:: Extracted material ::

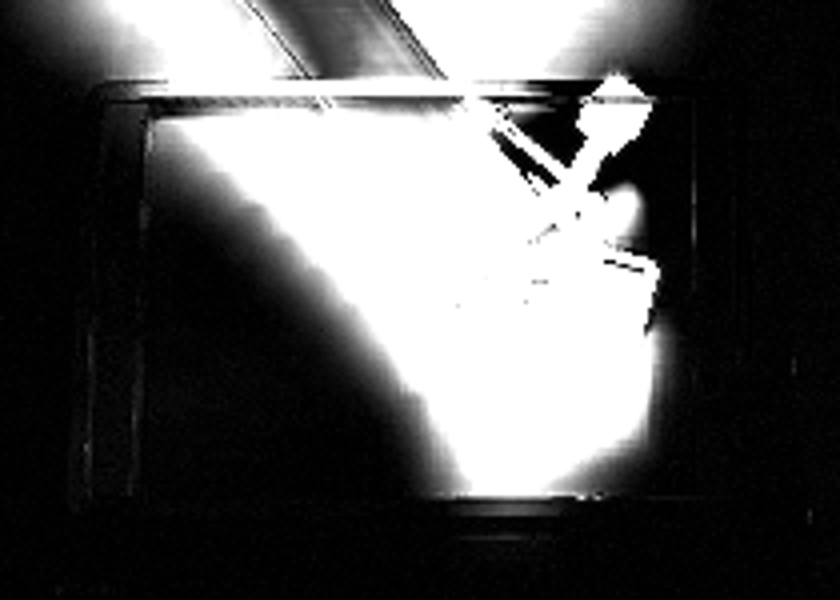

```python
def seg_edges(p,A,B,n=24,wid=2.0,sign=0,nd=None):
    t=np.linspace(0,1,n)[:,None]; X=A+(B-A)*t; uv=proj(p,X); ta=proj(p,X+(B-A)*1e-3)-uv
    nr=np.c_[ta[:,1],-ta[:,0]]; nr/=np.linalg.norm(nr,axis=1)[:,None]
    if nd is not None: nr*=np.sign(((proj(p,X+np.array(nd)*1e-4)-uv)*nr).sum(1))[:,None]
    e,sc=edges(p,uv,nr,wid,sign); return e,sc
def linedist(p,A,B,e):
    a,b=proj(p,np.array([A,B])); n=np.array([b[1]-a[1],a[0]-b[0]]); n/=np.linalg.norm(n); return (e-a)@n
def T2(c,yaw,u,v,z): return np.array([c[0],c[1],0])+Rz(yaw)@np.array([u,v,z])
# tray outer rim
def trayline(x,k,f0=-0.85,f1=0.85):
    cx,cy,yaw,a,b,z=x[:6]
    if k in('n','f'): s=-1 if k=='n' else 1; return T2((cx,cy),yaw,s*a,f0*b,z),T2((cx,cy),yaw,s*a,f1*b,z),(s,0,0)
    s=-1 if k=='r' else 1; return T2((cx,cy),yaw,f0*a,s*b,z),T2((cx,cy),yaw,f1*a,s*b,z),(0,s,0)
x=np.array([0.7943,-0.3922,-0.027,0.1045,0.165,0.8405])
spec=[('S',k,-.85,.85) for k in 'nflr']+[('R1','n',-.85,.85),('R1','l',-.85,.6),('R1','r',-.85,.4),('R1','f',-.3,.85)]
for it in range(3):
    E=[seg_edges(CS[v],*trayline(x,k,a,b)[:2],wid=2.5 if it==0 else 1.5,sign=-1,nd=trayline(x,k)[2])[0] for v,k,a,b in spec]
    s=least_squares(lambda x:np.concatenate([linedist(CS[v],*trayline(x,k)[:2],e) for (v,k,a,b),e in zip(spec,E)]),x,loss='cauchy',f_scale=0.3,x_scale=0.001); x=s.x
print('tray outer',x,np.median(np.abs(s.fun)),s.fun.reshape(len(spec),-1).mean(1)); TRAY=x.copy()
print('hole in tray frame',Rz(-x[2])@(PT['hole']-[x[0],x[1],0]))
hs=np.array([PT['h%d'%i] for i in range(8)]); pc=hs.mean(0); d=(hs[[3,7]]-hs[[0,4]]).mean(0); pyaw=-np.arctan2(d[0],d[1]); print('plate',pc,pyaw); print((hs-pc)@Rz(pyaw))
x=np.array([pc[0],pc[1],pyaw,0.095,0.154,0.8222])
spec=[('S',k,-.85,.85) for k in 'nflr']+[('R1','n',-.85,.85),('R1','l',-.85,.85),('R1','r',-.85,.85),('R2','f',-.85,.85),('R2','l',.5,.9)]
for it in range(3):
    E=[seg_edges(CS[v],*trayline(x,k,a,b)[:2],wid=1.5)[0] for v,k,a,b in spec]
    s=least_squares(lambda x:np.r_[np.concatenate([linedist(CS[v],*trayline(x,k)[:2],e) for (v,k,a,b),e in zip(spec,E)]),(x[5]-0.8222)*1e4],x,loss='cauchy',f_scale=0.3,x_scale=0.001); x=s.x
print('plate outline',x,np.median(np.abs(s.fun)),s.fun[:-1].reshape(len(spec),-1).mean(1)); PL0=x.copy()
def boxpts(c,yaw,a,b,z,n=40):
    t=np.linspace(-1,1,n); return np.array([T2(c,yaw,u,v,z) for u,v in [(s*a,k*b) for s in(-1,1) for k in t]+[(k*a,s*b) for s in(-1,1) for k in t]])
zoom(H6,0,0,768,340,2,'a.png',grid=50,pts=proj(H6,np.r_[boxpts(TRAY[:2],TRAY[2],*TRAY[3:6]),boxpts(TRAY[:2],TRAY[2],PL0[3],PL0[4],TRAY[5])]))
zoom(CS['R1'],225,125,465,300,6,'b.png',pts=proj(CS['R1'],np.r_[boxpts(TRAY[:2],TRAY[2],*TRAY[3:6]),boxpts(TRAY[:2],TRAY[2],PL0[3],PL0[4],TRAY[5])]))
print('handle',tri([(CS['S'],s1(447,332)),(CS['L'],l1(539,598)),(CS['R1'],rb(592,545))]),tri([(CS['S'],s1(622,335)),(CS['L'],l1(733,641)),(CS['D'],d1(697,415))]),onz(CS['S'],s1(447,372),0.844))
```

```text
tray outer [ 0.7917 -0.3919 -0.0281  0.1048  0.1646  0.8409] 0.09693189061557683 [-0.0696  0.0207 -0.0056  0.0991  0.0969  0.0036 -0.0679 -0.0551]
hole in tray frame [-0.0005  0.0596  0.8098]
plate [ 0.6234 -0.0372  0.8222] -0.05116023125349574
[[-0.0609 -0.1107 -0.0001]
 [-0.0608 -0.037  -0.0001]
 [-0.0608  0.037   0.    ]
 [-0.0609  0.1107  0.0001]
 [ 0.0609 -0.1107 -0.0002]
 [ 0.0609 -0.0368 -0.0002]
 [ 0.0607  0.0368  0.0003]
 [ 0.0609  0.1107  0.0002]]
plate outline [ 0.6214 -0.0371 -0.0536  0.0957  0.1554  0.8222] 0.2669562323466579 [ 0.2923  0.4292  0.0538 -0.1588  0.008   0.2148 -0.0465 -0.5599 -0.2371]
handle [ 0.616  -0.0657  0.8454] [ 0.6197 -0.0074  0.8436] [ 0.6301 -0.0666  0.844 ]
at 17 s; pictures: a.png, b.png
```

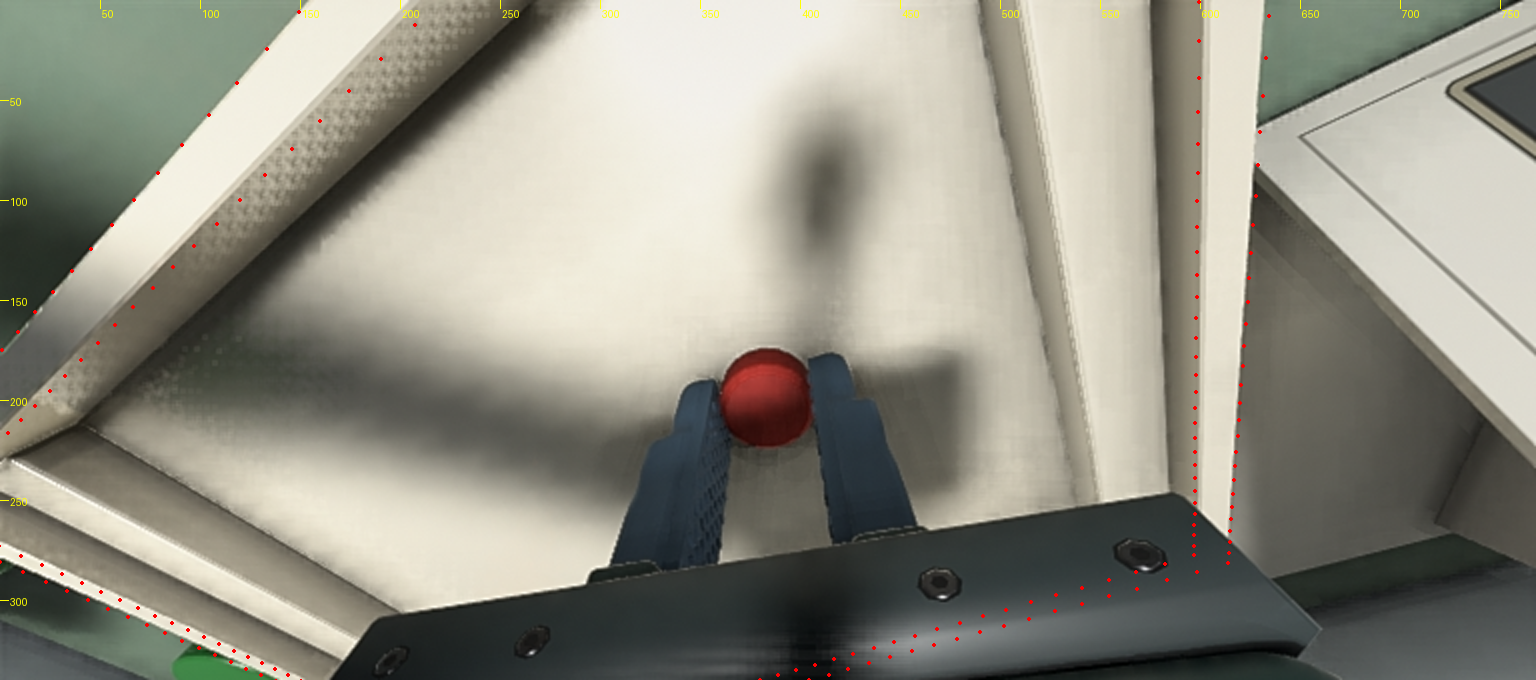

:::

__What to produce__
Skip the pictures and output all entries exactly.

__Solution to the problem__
```python
def seg_edges(p,A,B,n=24,wid=2.0,sign=0,nd=None):
    t=np.linspace(0,1,n)[:,None]; X=A+(B-A)*t; uv=proj(p,X); ta=proj(p,X+(B-A)*1e-3)-uv
    nr=np.c_[ta[:,1],-ta[:,0]]; nr/=np.linalg.norm(nr,axis=1)[:,None]
    if nd is not None: nr*=np.sign(((proj(p,X+np.array(nd)*1e-4)-uv)*nr).sum(1))[:,None]
    e,sc=edges(p,uv,nr,wid,sign); return e,sc
def linedist(p,A,B,e):
    a,b=proj(p,np.array([A,B])); n=np.array([b[1]-a[1],a[0]-b[0]]); n/=np.linalg.norm(n); return (e-a)@n
def T2(c,yaw,u,v,z): return np.array([c[0],c[1],0])+Rz(yaw)@np.array([u,v,z])
# tray outer rim
def trayline(x,k,f0=-0.85,f1=0.85):
    cx,cy,yaw,a,b,z=x[:6]
    if k in('n','f'): s=-1 if k=='n' else 1; return T2((cx,cy),yaw,s*a,f0*b,z),T2((cx,cy),yaw,s*a,f1*b,z),(s,0,0)
    s=-1 if k=='r' else 1; return T2((cx,cy),yaw,f0*a,s*b,z),T2((cx,cy),yaw,f1*a,s*b,z),(0,s,0)
x=np.array([0.7943,-0.3922,-0.027,0.1045,0.165,0.8405])
spec=[('S',k,-.85,.85) for k in 'nflr']+[('R1','n',-.85,.85),('R1','l',-.85,.6),('R1','r',-.85,.4),('R1','f',-.3,.85)]
for it in range(3):
    E=[seg_edges(CS[v],*trayline(x,k,a,b)[:2],wid=2.5 if it==0 else 1.5,sign=-1,nd=trayline(x,k)[2])[0] for v,k,a,b in spec]
    s=least_squares(lambda x:np.concatenate([linedist(CS[v],*trayline(x,k)[:2],e) for (v,k,a,b),e in zip(spec,E)]),x,loss='cauchy',f_scale=0.3,x_scale=0.001); x=s.x
print('tray outer',x,np.median(np.abs(s.fun)),s.fun.reshape(len(spec),-1).mean(1)); TRAY=x.copy()
print('hole in tray frame',Rz(-x[2])@(PT['hole']-[x[0],x[1],0]))
hs=np.array([PT['h%d'%i] for i in range(8)]); pc=hs.mean(0); d=(hs[[3,7]]-hs[[0,4]]).mean(0); pyaw=-np.arctan2(d[0],d[1]); print('plate',pc,pyaw); print((hs-pc)@Rz(pyaw))
x=np.array([pc[0],pc[1],pyaw,0.095,0.154,0.8222])
spec=[('S',k,-.85,.85) for k in 'nflr']+[('R1','n',-.85,.85),('R1','l',-.85,.85),('R1','r',-.85,.85),('R2','f',-.85,.85),('R2','l',.5,.9)]
for it in range(3):
    E=[seg_edges(CS[v],*trayline(x,k,a,b)[:2],wid=1.5)[0] for v,k,a,b in spec]
    s=least_squares(lambda x:np.r_[np.concatenate([linedist(CS[v],*trayline(x,k)[:2],e) for (v,k,a,b),e in zip(spec,E)]),(x[5]-0.8222)*1e4],x,loss='cauchy',f_scale=0.3,x_scale=0.001); x=s.x
print('plate outline',x,np.median(np.abs(s.fun)),s.fun[:-1].reshape(len(spec),-1).mean(1)); PL0=x.copy()
def boxpts(c,yaw,a,b,z,n=40):
    t=np.linspace(-1,1,n); return np.array([T2(c,yaw,u,v,z) for u,v in [(s*a,k*b) for s in(-1,1) for k in t]+[(k*a,s*b) for s in(-1,1) for k in t]])
zoom(H6,0,0,768,340,2,'a.png',grid=50,pts=proj(H6,np.r_[boxpts(TRAY[:2],TRAY[2],*TRAY[3:6]),boxpts(TRAY[:2],TRAY[2],PL0[3],PL0[4],TRAY[5])]))
zoom(CS['R1'],225,125,465,300,6,'b.png',pts=proj(CS['R1'],np.r_[boxpts(TRAY[:2],TRAY[2],*TRAY[3:6]),boxpts(TRAY[:2],TRAY[2],PL0[3],PL0[4],TRAY[5])]))
print('handle',tri([(CS['S'],s1(447,332)),(CS['L'],l1(539,598)),(CS['R1'],rb(592,545))]),tri([(CS['S'],s1(622,335)),(CS['L'],l1(733,641)),(CS['D'],d1(697,415))]),onz(CS['S'],s1(447,372),0.844))
```

```text
tray outer [ 0.7917 -0.3919 -0.0281  0.1048  0.1646  0.8409] 0.09693189061557683 [-0.0696  0.0207 -0.0056  0.0991  0.0969  0.0036 -0.0679 -0.0551]
hole in tray frame [-0.0005  0.0596  0.8098]
plate [ 0.6234 -0.0372  0.8222] -0.05116023125349574
[[-0.0609 -0.1107 -0.0001]
 [-0.0608 -0.037  -0.0001]
 [-0.0608  0.037   0.    ]
 [-0.0609  0.1107  0.0001]
 [ 0.0609 -0.1107 -0.0002]
 [ 0.0609 -0.0368 -0.0002]
 [ 0.0607  0.0368  0.0003]
 [ 0.0609  0.1107  0.0002]]
plate outline [ 0.6214 -0.0371 -0.0536  0.0957  0.1554  0.8222] 0.2669562323466579 [ 0.2923  0.4292  0.0538 -0.1588  0.008   0.2148 -0.0465 -0.5599 -0.2371]
handle [ 0.616  -0.0657  0.8454] [ 0.6197 -0.0074  0.8436] [ 0.6301 -0.0666  0.844 ]
at 17 s; pictures: a.png, b.png
```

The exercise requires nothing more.